|SOUZA, CLEVERSON - Washington State University|
|BROWN, WENDY - Washington State University|
|HWANG, JULIANNE - Washington State University|
|LAWS, ELISABETH - Washington State University|
|ZIAEI, PARISA - Washington State University|
|NORTON, M - Washington State University|
|ABDELLREZEQ, GABER - Washington State University|
|DAVIS, WILLIAM - Washington State University|
|EREN, MEAGHAN - Washington State University|
|CARDIERI, MARIA CLARA - Washington State University|
Submitted to: Journal of Applied Microbiology
Publication Type: Peer Reviewed Journal
Publication Acceptance Date: 5/9/2017
Publication Date: 5/14/2017
Citation: Souza, C.D., Bannantine, J.P., Brown, W., Hwang, J.K., Laws, E., Ziaei, P., Norton, M.G., Abdellrezeq, G.S., Davis, W.C., Eren, M., Cardieri, M.D. 2017. A nano particle vector comprised of poly lactic-co-glycolic acid and monophosphoryl lipid A and recombinant Mycobacterium avium subsp paratuberculosis peptides stimulate a pro-immune profile in bovine macrophages. Journal of Applied Microbiology. 123(1):54-65. https://doi.org/10.1111/jam.13491.

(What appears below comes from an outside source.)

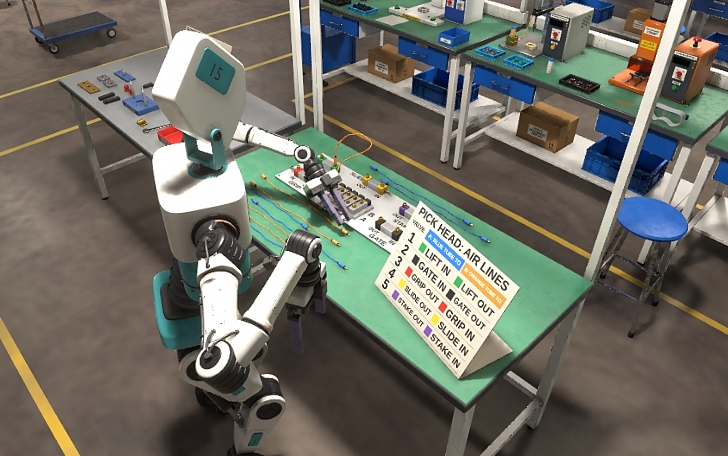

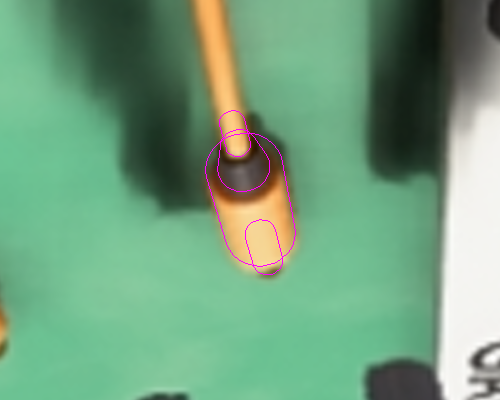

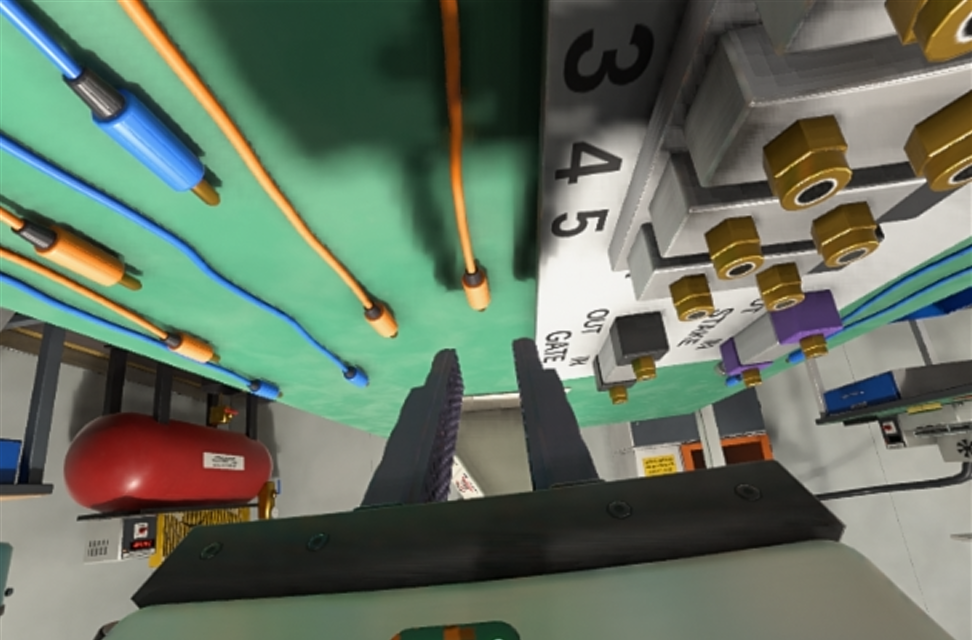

Interpretive Summary: Some vaccines show poor protection against disease, not because of the protective antigens mixed together, but because of the adjuvant or stability of the vaccine formulation. As a result, we explored the use of nanoparticles to deliver antigens of Mycobacterium avium subspecies paratuberculosis (which causes Johne's disease in cattle and sheep) to cultured immune cells, called macrophages. These nanoparticles, which are small spherical objects that can encase proteins, are readily taken up by macrophages and then we can monitor the proteins (cytokines) produced by the macrophages to gauge how the nanoparticles affect those cells. We discovered that some cytokines that promote inflammation are produced at significantly higher than normal levels. Although preliminary, these experiments form the foundation of using nanoparticle vaccine formulations in cattle to protect them from Johne's disease.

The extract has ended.